Developers, product managers, and other stakeholders can log into the portal to interact with pentesters as needed. This includes requesting a new pentest to align with new releases, upcoming compliance needs, or major changes to the application. In addition, after fixing a vulnerability, you can request a retest (for free within 30 days of the pentest) to ensure it’s been fixed. 

Vulnerability Findings as Tickets 

Cyver also delivers vulnerability findings as tickets. These include the vulnerability finding, risk data, evidence, and relevant information about the finding. If the pentester has recommendations to fix, those are included as well. And, the developer can directly export those findings to Jira to create a work item for the next sprint. 

“For example, in my organization, Nmbrs, switching to using findings as tickets made a large difference in our processes.” Says Luis, “Not only was I no longer functioning as a man in the middle, no one was waiting for me to break reports into work items. Teams could get tickets directly from the platform and immediately start remediation. Our compliance officer could see remediation status and had a better idea of when we were or were not audit ready.
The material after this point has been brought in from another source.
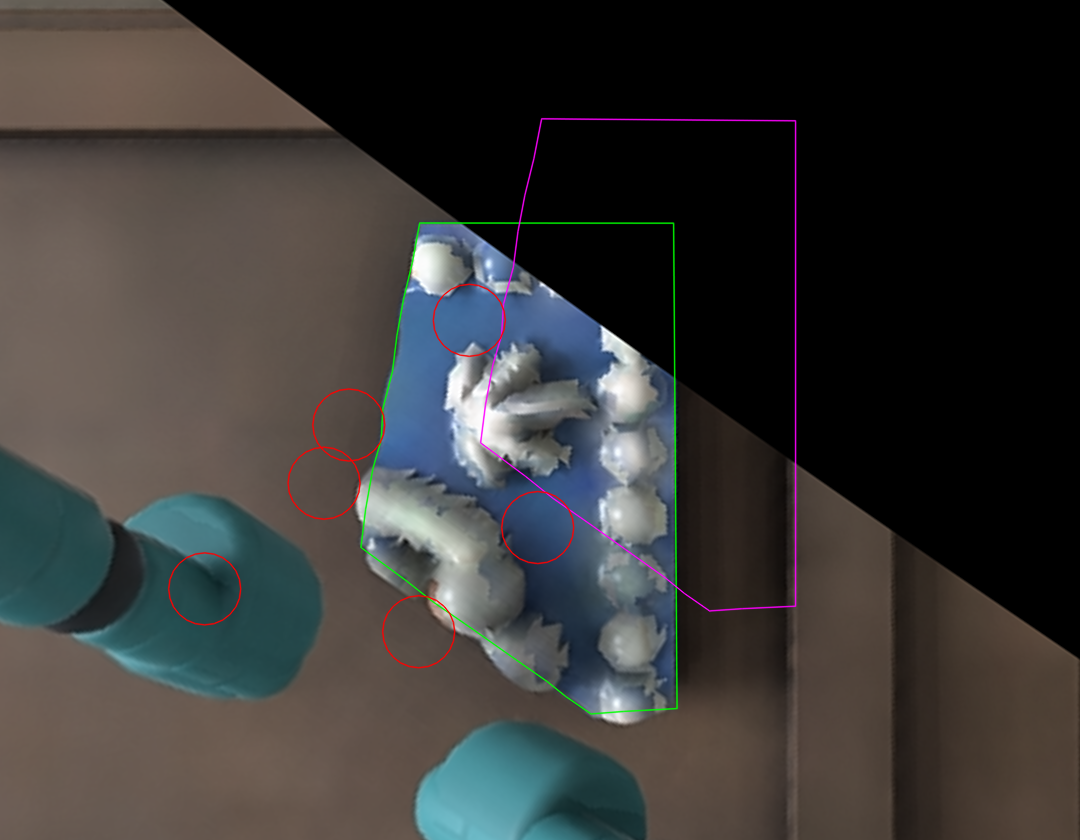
This ensures that relevant people can immediately see what needs to be fixed and why, so pentests become more focused on cybersecurity, rather than on reporting. 

“Even product owners benefited, as they didn’t have to help with breaking pentest reports down into tasks for their teams,” says Luis, “If your product owners receive a pentest report, they often don’t have the technical knowledge to understand what has to be solved. They’re just copy-pasting data – just another layer of processing. Findings-as-tickets mean the developers don’t have to ask the product owner questions she doesn’t know the answer to. Instead, they go directly to the expert – your pentest firm, expediting and simplifying the whole process.“

Collaborating on Cybersecurity 

Eventually, the end-goal of using a pentest management platform is to collaborate on cybersecurity with your pentester. We find vulnerabilities and pass them on to you in a way that allows you to quickly take steps to remediate. From there, we can check that the issue is fixed – and schedule your next pentest so you stay secure. 

“You get closer collaboration with customers” says Luis “Rather than breaking down a report, you’re directly accessing a ticket, asking the pentester questions where they are needed, and then asking for a confirmation that your fix has worked. Devs can ask pentesters questions and get direct answers. Pentesting becomes much more integrated into your development process, meaning they’re much more a part of your cybersecurity.”